2 of 2 people found the following review helpful.
Not quite what I was looking for, but great!
By DJ Glass
First off, don't be scared off by the fact that this book has been translated from French; translator Daniel Simberloff is a friend of the author and has done a great job of capturing the spirit of the original language and making the book read as if English were its original language.

Regarding the content: I was expecting (from the title) an accessible account/explanation of abiogenesis (the study of how life arose). This isn't EXACTLY what the book does. Rather, it's a beautifully written work aimed at a lay audience with a marginal background in high school biology which draws heavily on personal anecdote and metaphors from the realms of art, history, and religion to explain the titular "Three Geneses" of life. These are the formation of bacteria, the formation of eukaryotic cells, and the formation of multicellular life, respectively. Considering the book's title, I was disappointed that Meinesz sort of glosses over the organic chemistry and the story of how life initially arose from nonliving chemicals, and focuses most of his attention on early unicellular and multicellular life, i.e. things that happened shortly AFTER life began.

Before reading this book, you'll want to know that there is a lot of divergence from the main topic, and Meinesz approaches his subject with, and dedicates many pages to, a sense of spiritual wonder (in the non-religious sense, although he does discuss Judeo-Christian religion quite a bit)...this will delight some readers while frustrating those who came looking for the science and the actual story of "how life began." Some chapters are digressions into historical, religious, or other cultural topics (all of which are tied to the main theme in some way, of course). I found these sections extremely well-written and well-integrated, but I skimmed some of them, as my purpose in buying this book was to learn about the science.

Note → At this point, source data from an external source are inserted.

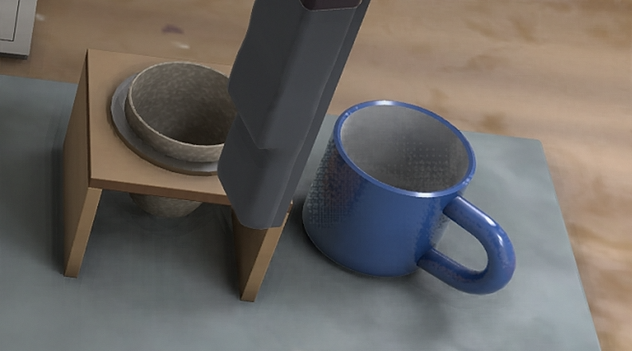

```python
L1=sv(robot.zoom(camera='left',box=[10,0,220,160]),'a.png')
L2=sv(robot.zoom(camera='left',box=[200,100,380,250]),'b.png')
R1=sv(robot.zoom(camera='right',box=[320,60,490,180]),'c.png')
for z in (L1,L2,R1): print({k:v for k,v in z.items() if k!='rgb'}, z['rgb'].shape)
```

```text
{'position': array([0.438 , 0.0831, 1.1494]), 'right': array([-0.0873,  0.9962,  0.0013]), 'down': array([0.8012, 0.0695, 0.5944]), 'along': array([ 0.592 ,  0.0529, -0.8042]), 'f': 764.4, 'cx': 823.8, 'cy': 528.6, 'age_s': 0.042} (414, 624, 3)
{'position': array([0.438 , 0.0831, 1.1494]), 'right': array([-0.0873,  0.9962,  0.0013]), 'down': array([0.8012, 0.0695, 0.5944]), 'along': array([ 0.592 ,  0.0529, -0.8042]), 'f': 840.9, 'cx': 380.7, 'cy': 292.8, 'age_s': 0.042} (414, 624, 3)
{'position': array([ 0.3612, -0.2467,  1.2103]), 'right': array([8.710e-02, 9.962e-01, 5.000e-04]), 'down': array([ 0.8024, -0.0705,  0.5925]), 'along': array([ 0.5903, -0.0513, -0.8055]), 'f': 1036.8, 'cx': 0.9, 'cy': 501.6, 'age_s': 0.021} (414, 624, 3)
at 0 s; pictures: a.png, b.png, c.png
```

Meinesz is a proponent of exogenesis (the idea that early life began somewhere other than Earth and was brought here by comets or meteorites) BUT he is not married to the notion, and discusses it in the most cautious, scientific, and tentative way possible, as one of a set of plausible alternatives. He also subscribes to Stephen Jay Gould's concept of Non-Overlapping Magisteria (NOMA), which states that science and religion are different, complementary, non-mutually exclusive ways of understanding the world, and that they each are appropriate for use within their own realms; the book is written from this standpoint. In fact, he is a big Gould fan in general, a fact which informs his writing a bit (in a good way). He uses cartoon drawings and analogies such as Lego to illustrate some of the concepts he discusses, which makes the book quite accessible.

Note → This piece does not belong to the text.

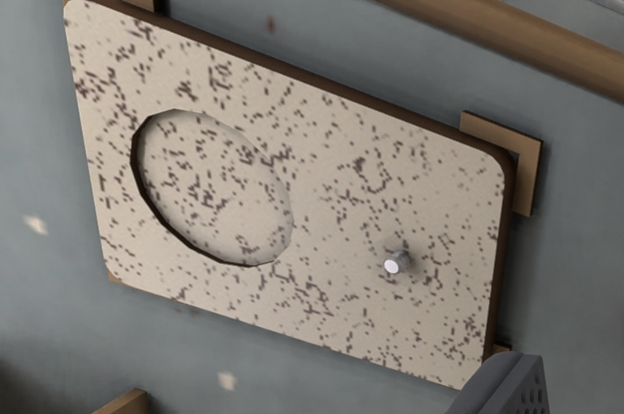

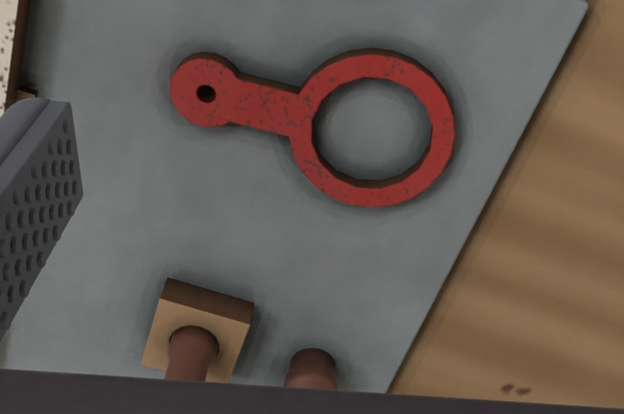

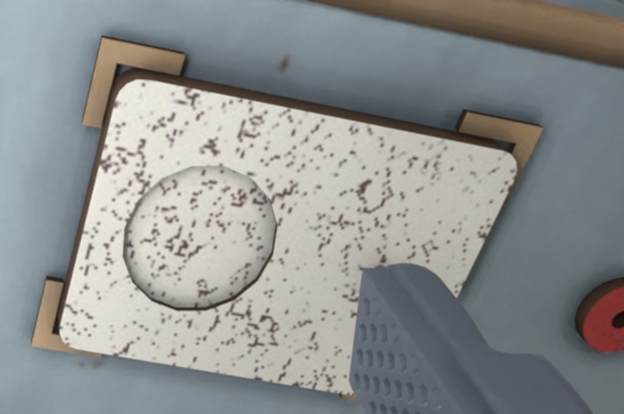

There IS a good bit of biology involved, don't get me wrong. Meinesz discusses much of early life and the disparate theories of how eukaryotic cells and multicellularity arose. There are also many great photos (some of them in color) of various fossils and living organisms.

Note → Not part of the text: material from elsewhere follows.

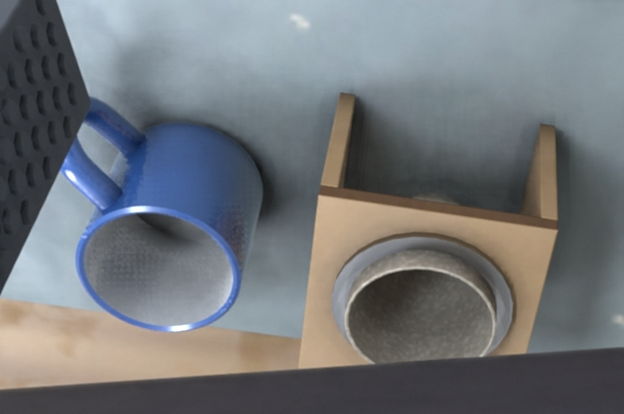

In summation, if you're looking for a book specifically about abiogenesis, this isn't what you're looking for; however, How Life Began is a great, entertaining book in its own right, if you're seeking a layman-friendly book on evolution in general, with a special focus on early life, which integrates other disciplines such as religion, art, history, and ecology into an entertaining and wondrous read.

1 of 1 people found the following review helpful.
Not what it promises
By DrHMD
I will keep it short as other reviews have a similar story. A wonderful and easy read book that does not address it's title. Life did not begin with a cell, but with something unimaginably simpler and virtually unknown - the origin of life from nonliving chemicals. That is why I got the book and it is not even mentioned. Maybe "The evolution of cells" or just drop the "How life began" and stick with "Evolution's Three Geneses". With the right title it would be a five star book, but I would not be interested.